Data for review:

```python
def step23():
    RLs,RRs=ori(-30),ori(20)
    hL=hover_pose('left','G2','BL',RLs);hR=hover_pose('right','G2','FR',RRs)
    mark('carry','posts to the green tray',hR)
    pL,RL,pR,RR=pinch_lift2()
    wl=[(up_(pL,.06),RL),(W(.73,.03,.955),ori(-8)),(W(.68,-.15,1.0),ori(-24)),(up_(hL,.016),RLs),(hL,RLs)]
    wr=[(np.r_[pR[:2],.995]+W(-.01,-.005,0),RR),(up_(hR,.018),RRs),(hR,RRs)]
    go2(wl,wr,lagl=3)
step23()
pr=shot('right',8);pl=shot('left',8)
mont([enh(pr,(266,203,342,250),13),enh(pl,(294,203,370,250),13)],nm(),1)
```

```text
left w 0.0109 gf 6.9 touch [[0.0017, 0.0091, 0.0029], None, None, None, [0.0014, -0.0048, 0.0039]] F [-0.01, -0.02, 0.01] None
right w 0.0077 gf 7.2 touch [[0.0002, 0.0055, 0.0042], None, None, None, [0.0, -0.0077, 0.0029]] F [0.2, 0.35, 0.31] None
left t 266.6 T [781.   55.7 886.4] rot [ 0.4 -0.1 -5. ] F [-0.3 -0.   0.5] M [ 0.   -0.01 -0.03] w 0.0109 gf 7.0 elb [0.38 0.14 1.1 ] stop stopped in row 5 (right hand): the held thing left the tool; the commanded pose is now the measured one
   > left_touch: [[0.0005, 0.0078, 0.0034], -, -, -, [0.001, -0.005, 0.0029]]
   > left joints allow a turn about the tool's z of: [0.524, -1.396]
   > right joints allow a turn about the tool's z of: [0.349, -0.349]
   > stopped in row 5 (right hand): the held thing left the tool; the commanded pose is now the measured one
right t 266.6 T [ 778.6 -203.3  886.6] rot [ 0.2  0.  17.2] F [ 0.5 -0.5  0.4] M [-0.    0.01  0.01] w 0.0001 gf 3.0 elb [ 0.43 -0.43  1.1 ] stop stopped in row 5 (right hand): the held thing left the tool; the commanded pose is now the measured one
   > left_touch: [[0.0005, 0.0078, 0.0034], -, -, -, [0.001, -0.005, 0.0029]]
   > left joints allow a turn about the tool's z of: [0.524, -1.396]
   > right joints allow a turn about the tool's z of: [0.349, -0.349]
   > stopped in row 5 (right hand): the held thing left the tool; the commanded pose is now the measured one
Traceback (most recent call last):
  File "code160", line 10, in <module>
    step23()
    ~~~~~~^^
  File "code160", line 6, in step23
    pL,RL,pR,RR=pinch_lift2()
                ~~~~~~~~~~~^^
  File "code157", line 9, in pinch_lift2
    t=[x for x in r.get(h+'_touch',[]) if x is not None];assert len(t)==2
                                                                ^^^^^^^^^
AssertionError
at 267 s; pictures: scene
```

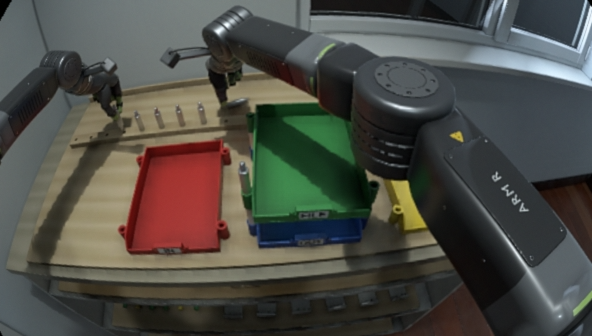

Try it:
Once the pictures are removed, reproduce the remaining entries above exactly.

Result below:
```python
def step23():
    RLs,RRs=ori(-30),ori(20)
    hL=hover_pose('left','G2','BL',RLs);hR=hover_pose('right','G2','FR',RRs)
    mark('carry','posts to the green tray',hR)
    pL,RL,pR,RR=pinch_lift2()
    wl=[(up_(pL,.06),RL),(W(.73,.03,.955),ori(-8)),(W(.68,-.15,1.0),ori(-24)),(up_(hL,.016),RLs),(hL,RLs)]
    wr=[(np.r_[pR[:2],.995]+W(-.01,-.005,0),RR),(up_(hR,.018),RRs),(hR,RRs)]
    go2(wl,wr,lagl=3)
step23()
pr=shot('right',8);pl=shot('left',8)
mont([enh(pr,(266,203,342,250),13),enh(pl,(294,203,370,250),13)],nm(),1)
```

```text
left w 0.0109 gf 6.9 touch [[0.0017, 0.0091, 0.0029], None, None, None, [0.0014, -0.0048, 0.0039]] F [-0.01, -0.02, 0.01] None
right w 0.0077 gf 7.2 touch [[0.0002, 0.0055, 0.0042], None, None, None, [0.0, -0.0077, 0.0029]] F [0.2, 0.35, 0.31] None
left t 266.6 T [781.   55.7 886.4] rot [ 0.4 -0.1 -5. ] F [-0.3 -0.   0.5] M [ 0.   -0.01 -0.03] w 0.0109 gf 7.0 elb [0.38 0.14 1.1 ] stop stopped in row 5 (right hand): the held thing left the tool; the commanded pose is now the measured one
   > left_touch: [[0.0005, 0.0078, 0.0034], -, -, -, [0.001, -0.005, 0.0029]]
   > left joints allow a turn about the tool's z of: [0.524, -1.396]
   > right joints allow a turn about the tool's z of: [0.349, -0.349]
   > stopped in row 5 (right hand): the held thing left the tool; the commanded pose is now the measured one
right t 266.6 T [ 778.6 -203.3  886.6] rot [ 0.2  0.  17.2] F [ 0.5 -0.5  0.4] M [-0.    0.01  0.01] w 0.0001 gf 3.0 elb [ 0.43 -0.43  1.1 ] stop stopped in row 5 (right hand): the held thing left the tool; the commanded pose is now the measured one
   > left_touch: [[0.0005, 0.0078, 0.0034], -, -, -, [0.001, -0.005, 0.0029]]
   > left joints allow a turn about the tool's z of: [0.524, -1.396]
   > right joints allow a turn about the tool's z of: [0.349, -0.349]
   > stopped in row 5 (right hand): the held thing left the tool; the commanded pose is now the measured one
Traceback (most recent call last):
  File "code160", line 10, in <module>
    step23()
    ~~~~~~^^
  File "code160", line 6, in step23
    pL,RL,pR,RR=pinch_lift2()
                ~~~~~~~~~~~^^
  File "code157", line 9, in pinch_lift2
    t=[x for x in r.get(h+'_touch',[]) if x is not None];assert len(t)==2
                                                                ^^^^^^^^^
AssertionError
at 267 s; pictures: scene
```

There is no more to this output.